10 Fragen – 10 Antworten

Ron Kuleßa antwortet auf 10 der meistgestellten Fragen zur Cranio-Sacral-Therapie

In Ihren Fachvorträgen präsentieren Sie Beispiele von Heilerfolgen bei Beschwerden an Wirbelsäule und Gelenken, im Hals-Nasen-Ohrenbereich, im endokrinen System, bei chronischen Schmerzen, bei Deformierungen des kindlichen Schädels, darüberhinaus bei psychosomatischen Beschwerden und multifaktorellen Geschehen. Das ist ein unglaublich breites Anwendungsspektrum. Und das geht alles durch Beeinflussung des Cranio-Sacralen Systems?

Die Cranio-Sacral-Therapie ist eine sehr umfangreiche Methode. Wir arbeiten nicht nur am Cranio-Sacralen System, sondern am gesamten Körper.

Warum heißt es dann Cranio-Sacral-Therapie?

Vor ca. 100 Jahren entdeckte William Garner Sutherland, dass der Bereich zwischen Schädel und Kreuzbein (mit seinen innenliegenden Strukturen) eine besondere Rolle für die Gesundheit des Menschen spielt. Von den lateinischen Bezeichnungen „Cranium“ für Schädel und „Sacrum“ für Kreuzbein leitet sich „Cranio-Sacral“ ab.

Und wie kommt der Rest des Körpers ins Spiel?

Sutherland und seine Nachfolger entwickelten eine besondere, vollkommen eigenständige Art und Weise, das Cranio-Sacrale System zu behandeln. Es stellte sich heraus, dass man damit auch andere Körpersysteme effektiv und nachhaltig behandeln kann. Darum wenden wir sie heute auf den gesamten Körper an.

Die Cranio-Sacral-Therapie ist also nicht mit der cranio-sacralen Osteopathie gleichzusetzen?

Leider führen die ähnlich klingenden Begriffe häufig zu einer unzulässigen Gleichsetzung. Die cranio-sacrale Osteopathie ist lediglich ein Teilgebiet der klassischen Osteopathie. Die Cranio-Sacral-Therapie ist eine vollständige, in sich stimmige Methode.

Die Cranio-Sacral-Therapie umfasst also einen mit der klassischen Osteopathie vergleichbaren Leistungsumfang?

Genaugenommen umfasst sie noch mehr. Die Cranio-Sacral-Therapie beinhaltet zusätzlich eine somato-emotionale Komponente. Sie beleuchtet die Zusammenhänge zwischen körperlicher und geistig-seelischer Ebene. Das erlaubt uns die Behandlung psychosomatischer Beschwerden.

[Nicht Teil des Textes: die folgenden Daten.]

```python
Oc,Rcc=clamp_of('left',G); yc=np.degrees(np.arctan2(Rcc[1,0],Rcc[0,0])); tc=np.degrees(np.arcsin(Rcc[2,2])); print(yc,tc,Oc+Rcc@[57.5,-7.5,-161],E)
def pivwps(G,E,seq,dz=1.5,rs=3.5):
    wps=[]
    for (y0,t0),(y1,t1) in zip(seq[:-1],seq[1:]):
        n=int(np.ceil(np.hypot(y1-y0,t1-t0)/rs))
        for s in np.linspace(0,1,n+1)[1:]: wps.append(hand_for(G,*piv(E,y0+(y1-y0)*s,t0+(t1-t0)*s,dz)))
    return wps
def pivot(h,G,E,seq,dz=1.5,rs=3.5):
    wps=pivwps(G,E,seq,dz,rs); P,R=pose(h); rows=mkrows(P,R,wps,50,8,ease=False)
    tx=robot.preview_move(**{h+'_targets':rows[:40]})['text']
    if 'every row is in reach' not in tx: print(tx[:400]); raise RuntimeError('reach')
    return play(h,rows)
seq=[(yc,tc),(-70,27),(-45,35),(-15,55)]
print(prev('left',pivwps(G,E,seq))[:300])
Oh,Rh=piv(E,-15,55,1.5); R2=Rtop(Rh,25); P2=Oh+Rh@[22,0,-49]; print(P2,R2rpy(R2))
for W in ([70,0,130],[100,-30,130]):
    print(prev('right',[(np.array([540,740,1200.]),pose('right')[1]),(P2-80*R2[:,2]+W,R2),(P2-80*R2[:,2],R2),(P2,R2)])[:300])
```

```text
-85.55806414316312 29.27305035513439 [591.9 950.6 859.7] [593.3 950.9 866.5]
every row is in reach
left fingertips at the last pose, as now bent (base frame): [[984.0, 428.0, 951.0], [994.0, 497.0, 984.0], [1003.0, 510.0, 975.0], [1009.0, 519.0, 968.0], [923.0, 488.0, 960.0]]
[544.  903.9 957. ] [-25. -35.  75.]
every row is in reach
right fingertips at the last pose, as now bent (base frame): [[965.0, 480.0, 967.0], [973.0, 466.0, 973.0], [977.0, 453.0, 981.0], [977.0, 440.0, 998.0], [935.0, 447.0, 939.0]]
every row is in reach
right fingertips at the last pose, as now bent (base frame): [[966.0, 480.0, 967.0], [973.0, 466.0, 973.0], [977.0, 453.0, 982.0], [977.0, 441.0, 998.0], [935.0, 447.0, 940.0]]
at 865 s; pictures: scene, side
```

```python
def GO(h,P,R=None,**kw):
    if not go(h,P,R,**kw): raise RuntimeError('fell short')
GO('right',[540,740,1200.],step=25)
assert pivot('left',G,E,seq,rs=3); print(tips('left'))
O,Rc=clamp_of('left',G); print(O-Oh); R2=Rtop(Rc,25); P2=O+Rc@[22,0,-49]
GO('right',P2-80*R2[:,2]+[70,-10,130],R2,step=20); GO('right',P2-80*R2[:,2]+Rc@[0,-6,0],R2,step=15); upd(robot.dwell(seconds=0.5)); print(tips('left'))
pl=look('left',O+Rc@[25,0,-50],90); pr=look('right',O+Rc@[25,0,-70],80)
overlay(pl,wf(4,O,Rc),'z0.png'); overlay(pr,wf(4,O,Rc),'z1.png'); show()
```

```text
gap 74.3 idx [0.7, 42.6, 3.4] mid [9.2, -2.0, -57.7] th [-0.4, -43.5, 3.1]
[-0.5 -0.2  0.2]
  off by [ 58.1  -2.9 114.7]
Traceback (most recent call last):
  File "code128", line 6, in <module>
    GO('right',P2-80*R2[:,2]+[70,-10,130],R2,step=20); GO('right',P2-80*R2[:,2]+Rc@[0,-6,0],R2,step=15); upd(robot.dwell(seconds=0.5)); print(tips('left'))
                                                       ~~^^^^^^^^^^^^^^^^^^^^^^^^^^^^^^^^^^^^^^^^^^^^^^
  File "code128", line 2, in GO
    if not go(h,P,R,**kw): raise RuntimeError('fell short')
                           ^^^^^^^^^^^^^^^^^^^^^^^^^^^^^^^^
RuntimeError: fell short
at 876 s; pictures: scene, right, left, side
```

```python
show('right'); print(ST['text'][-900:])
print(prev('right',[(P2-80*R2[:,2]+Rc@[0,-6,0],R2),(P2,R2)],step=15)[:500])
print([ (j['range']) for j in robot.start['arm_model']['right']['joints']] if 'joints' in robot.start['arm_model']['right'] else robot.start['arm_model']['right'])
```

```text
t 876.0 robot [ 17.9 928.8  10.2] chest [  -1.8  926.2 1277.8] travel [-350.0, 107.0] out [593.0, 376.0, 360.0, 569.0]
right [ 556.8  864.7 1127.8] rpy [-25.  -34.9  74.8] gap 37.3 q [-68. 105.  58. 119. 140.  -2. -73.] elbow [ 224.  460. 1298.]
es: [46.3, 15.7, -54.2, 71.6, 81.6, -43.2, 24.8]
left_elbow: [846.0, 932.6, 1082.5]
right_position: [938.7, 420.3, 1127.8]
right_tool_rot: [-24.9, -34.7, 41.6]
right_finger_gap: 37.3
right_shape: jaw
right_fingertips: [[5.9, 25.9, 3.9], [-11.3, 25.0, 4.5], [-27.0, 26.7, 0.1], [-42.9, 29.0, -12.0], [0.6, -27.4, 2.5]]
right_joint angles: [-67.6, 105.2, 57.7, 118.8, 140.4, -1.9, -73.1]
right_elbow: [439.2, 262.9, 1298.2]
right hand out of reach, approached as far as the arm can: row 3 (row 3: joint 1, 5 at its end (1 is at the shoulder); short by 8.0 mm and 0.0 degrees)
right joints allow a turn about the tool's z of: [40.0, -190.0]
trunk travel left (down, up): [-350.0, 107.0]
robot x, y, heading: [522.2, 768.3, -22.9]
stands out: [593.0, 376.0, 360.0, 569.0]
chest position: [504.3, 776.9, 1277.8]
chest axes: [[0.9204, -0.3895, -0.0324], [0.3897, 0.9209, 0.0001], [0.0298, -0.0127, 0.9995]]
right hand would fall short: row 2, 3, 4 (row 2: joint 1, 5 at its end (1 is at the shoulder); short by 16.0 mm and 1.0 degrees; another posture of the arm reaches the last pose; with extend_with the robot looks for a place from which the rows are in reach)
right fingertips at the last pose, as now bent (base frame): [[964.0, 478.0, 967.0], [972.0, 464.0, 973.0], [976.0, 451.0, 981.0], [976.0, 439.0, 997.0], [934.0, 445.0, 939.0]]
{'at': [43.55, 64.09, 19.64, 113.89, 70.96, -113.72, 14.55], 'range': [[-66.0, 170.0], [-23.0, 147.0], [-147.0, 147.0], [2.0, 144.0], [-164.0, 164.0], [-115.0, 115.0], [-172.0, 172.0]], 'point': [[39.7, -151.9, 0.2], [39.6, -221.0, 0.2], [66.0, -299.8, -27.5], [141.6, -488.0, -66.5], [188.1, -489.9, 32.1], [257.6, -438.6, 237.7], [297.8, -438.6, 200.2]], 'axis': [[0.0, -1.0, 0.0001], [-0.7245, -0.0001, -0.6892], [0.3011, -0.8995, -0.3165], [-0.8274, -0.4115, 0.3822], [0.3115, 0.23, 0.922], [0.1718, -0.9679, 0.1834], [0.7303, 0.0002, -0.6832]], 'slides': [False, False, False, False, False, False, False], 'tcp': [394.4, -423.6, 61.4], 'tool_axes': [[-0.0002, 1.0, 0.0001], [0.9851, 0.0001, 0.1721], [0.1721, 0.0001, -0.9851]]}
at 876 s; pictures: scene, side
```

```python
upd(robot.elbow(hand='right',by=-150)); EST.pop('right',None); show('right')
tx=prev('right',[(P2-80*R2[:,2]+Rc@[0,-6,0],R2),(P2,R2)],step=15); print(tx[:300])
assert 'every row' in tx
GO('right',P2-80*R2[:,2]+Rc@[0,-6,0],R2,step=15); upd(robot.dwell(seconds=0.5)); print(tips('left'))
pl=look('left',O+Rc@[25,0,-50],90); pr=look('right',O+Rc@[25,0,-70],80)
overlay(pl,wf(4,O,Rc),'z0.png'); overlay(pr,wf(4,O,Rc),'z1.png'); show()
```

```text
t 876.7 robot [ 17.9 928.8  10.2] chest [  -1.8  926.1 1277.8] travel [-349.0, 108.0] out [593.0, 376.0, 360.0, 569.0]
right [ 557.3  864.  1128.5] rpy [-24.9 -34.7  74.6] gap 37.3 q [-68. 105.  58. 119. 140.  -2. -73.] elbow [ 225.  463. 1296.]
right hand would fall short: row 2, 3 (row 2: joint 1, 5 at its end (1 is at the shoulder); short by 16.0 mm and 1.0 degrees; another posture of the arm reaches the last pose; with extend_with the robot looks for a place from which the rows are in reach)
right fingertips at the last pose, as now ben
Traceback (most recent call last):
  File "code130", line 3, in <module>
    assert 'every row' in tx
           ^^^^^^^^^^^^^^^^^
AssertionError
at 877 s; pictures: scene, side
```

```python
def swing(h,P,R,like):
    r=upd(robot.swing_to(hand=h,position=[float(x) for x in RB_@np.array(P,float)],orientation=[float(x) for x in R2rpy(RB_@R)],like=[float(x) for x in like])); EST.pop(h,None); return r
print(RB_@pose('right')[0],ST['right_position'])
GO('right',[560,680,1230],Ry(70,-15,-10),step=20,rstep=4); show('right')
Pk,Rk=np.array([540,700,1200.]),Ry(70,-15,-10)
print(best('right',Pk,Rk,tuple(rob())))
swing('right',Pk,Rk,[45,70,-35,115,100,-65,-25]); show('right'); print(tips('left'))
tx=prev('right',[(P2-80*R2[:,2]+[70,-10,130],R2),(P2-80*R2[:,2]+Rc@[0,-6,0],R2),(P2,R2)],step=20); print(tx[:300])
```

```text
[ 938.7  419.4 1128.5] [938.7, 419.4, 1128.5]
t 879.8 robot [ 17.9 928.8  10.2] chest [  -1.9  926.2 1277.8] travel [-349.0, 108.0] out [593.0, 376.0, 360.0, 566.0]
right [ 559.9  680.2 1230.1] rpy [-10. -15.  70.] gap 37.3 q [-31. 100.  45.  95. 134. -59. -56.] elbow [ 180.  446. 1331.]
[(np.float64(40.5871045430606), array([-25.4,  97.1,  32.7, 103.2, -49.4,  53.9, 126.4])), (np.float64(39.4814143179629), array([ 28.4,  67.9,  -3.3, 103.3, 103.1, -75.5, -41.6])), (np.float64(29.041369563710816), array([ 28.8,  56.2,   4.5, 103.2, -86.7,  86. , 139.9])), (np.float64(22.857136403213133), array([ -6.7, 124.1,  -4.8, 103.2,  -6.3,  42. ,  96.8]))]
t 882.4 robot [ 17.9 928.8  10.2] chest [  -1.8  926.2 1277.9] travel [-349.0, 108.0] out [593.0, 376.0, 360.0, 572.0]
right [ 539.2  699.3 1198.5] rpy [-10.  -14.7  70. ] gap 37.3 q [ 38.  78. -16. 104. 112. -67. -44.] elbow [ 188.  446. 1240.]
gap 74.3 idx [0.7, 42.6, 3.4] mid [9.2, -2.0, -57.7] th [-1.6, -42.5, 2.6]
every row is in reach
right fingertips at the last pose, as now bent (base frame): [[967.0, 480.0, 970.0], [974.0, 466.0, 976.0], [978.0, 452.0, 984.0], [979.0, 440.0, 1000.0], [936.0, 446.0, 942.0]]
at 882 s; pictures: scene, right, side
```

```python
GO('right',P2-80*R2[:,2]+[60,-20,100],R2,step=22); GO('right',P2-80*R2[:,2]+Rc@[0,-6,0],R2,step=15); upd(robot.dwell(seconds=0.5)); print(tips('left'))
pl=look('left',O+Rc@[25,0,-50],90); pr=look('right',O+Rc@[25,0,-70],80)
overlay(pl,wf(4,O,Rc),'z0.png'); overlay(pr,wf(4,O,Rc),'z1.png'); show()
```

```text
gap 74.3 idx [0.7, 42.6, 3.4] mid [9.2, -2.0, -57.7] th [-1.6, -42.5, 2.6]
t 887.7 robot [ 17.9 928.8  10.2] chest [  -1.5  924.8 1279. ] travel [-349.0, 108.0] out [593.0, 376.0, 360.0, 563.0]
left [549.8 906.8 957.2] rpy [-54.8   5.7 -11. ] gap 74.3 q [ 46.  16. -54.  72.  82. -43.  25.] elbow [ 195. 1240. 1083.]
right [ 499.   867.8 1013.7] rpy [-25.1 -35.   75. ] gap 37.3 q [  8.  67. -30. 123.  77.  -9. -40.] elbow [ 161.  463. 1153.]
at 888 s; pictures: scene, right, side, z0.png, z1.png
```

Die Ausbildung in Cranio-Sacral-Therapie ist lediglich halb so lang wie die Ausbildung in klassischer Osteopathie. Wie geht das?

Durch unsere besondere Art und Weise der Behandlung brauchen wir sehr viel weniger Techniken. Die klassische Osteopathie hat z.B. acht Grundtechniken zur Beeinflussung des Kreuzbeins. Wir haben zwei.

Wie kann man mit 2 Techniken das gleiche machen wie mit 8?

Wir machen nicht das gleiche. Cranio-Sacral-Therapie und Osteopathie sind verwandt, unterscheiden sich jedoch in der Art und Weise der Behandlung.

Cranio-Sacral-Therapeuten arbeiten weniger an den körperlichen Strukturen selbst. Wir arbeiten auf einer Ebene, die die körperlichen Strukturen reguliert.

Und was genau machen Sie da?

Wir praktizieren in der Cranio-Sacral-Therapie eine ganz besondere Art und Weise des Kontaktes. Sie können sich unseren besonderen Kontakt wie ein empathisches Zuhören auf körperlicher Ebene vorstellen. Die meisten Menschen sind bei ihrer ersten Behandlung erstaunt, dass es einen Kontakt solcher Art überhaupt gibt.

Noch erstaunlicher ist, welche körperlichen Reaktionen unser cranio-sacraler Kontakt hervorrufen kann. Beispielsweise können Körperteile mit Ausgleichsbewegungen antworten, Gewebe pulsieren, verhärtete Stellen ins Fließen kommen usw. usw.

All das sind Anzeichen, dass die immanente Autoregulation aktiviert wurde. Sie wohnt jedem lebendigen Organismus inne. John Upledger prägte dafür die bildliche Bezeichnung „innerer Arzt“.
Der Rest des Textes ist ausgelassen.